Smart inertial sensors must also be safe. AVs must comply with the most stringent safety standards. Smart inertial sensors should enable AVs to have an accurate reading of their surroundings, as the car must know where it is, and where it is going, in relation to where every other vehicle is and is heading. And it isn’t just other vehicles; the AV has to know where every obstacle is, as that is also essential for safe operation.

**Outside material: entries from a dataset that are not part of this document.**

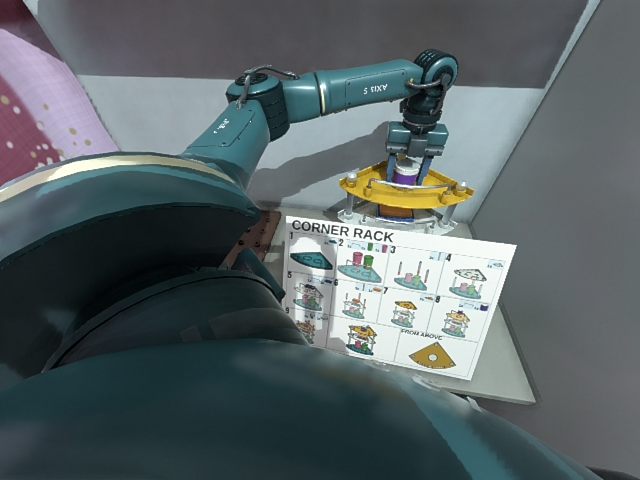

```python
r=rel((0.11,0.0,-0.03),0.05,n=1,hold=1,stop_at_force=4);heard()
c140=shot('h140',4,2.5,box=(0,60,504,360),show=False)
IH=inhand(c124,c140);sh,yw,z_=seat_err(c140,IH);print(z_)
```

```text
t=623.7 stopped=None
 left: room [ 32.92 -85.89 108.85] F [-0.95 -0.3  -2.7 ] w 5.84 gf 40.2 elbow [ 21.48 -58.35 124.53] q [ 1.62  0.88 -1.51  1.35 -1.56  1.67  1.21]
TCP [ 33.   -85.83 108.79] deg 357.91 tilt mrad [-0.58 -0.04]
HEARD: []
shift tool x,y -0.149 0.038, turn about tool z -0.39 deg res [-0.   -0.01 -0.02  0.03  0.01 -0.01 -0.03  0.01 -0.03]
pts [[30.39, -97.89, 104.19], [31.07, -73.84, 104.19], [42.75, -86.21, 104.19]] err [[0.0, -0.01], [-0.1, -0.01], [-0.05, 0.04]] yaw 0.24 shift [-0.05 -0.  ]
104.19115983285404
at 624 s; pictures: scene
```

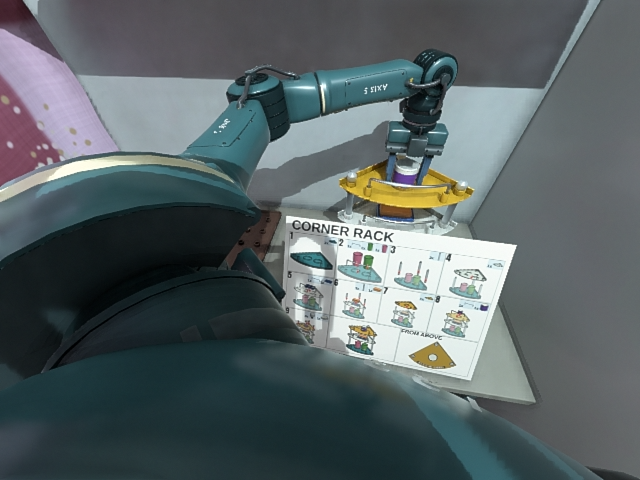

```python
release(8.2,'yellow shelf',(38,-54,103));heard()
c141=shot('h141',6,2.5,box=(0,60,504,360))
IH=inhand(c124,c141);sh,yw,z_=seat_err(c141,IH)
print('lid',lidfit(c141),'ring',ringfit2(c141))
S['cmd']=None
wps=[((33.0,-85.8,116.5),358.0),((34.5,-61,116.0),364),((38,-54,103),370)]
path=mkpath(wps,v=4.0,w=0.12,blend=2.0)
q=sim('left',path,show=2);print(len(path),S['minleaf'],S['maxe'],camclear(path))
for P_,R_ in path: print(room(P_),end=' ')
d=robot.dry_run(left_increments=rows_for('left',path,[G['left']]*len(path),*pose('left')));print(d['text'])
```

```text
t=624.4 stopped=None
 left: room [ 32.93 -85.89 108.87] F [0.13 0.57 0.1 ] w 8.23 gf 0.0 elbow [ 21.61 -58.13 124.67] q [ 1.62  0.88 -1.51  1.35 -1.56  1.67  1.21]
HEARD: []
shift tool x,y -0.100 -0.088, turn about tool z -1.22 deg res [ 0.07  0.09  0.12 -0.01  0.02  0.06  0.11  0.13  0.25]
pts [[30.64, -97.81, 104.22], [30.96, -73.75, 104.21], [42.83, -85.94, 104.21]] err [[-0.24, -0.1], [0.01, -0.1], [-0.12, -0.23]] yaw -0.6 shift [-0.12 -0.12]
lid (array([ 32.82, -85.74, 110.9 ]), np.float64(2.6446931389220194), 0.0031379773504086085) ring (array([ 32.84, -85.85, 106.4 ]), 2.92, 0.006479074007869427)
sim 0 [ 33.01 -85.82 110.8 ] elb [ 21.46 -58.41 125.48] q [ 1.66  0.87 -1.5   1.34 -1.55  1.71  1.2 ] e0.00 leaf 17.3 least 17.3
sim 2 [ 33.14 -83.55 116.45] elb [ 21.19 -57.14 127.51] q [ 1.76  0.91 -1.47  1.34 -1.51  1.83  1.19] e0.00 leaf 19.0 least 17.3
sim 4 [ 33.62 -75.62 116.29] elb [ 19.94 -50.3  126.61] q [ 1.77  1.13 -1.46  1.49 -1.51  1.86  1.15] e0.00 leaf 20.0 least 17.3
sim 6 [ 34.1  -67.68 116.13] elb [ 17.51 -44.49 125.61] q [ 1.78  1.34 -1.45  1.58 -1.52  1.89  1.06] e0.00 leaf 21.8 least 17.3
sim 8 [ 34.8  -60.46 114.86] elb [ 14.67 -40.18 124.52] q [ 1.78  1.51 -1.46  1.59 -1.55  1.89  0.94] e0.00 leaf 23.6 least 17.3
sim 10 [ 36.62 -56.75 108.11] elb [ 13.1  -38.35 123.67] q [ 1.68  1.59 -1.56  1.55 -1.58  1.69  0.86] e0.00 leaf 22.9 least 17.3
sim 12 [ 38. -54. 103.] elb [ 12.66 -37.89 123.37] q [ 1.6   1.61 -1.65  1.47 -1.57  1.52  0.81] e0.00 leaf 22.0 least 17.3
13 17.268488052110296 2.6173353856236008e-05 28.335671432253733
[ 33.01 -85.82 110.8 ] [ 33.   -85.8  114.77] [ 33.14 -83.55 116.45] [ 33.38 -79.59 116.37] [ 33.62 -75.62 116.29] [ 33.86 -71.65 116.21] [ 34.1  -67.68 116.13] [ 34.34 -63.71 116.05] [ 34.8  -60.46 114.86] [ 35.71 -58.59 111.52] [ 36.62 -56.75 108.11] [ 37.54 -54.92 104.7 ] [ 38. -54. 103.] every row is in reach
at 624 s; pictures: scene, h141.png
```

Today’s vehicles are already integrating more and more embedded circuits implementing functional-safety systems in hardware for power efficiency. Inertial sensors have many roles, such as in compensating camera images affected by inclination and vibration caused by steering action and road noise. Certification to Automotive Safety Integrity Level B (ASIL-B) is commonly required for these types of systems. On the other hand, systems for automated driving face much more stringent requirements, calling for certification to, say, ASIL-D. The next generations of inertial sensors will be designed with this in mind, likely accompanied by independently tested software libraries to facilitate safety certification in accordance with ASIL-B and above.
In addition, the sensors must be robust, reliable and able to withstand harsh environmental conditions. They must also be secure to prevent unauthorized access and data breaches.
Lastly, smart inertial sensors need to be accurate. AVs require precise and accurate data to operate safely. We are asking these vehicles to drive for one hour with less than 0.1 degree of error and to initiate safety stopping that will bring the machine to a halt with an absolute accuracy of 20 cm. That’s incredible and demands accuracy comparable to that normally expected of a lunar guidance system. Yet we now need to achieve this with ordinary devices from our standard inertial sensing portfolio.
Ensuring the accuracy of the data helps minimize the application-processing workload and therefore power consumption by minimizing any need to polish the data.
Note also that latency affects accuracy: No matter how high the sensitivity, or how deep the resolution, the context changes continuously, so the information starts to become inaccurate as soon as it is generated. Low latency is a strong attribute of intelligent sensors.
Conclusion
The path to a fully autonomous vehicle is moving forward, but the destination is not yet visible. The major challenge, still, is sustainable autonomous driving. From the standpoint of sensor development, at least, we can say we have an idea.
In recent years, state-of-the-art MEMS has enabled ADAS applications that have demanded high-accuracy sensing capabilities, although very little to do with safety application development. On the other hand, the push among OEMs for advanced safety systems has stimulated rapid advancements in safety application development with limited need for accuracy in the sensing capability.
Now, if we really want to enable the path of sensorization for the future of a sustainable vehicle, we need to bridge the two needs: safety on one side and accuracy on the other. Let’s not forget that everything needs to be absolutely smart, with self-configurable sensors, with optimization of data processing in low-power systems. And this, ultimately, will enable carmakers to deliver the solutions the world needs.
There is no doubt that sustainable AVs are on the highway to our future. It is equally clear that smart, safe and accurate inertial sensors are critical. Like all automotive components, they must comply with stringent safety standards and withstand harsh environmental conditions and will help ensure sustainable AVs operate more safely than existing vehicles and with far greater efficiency. Sustainable MEMS technology is here to support this path.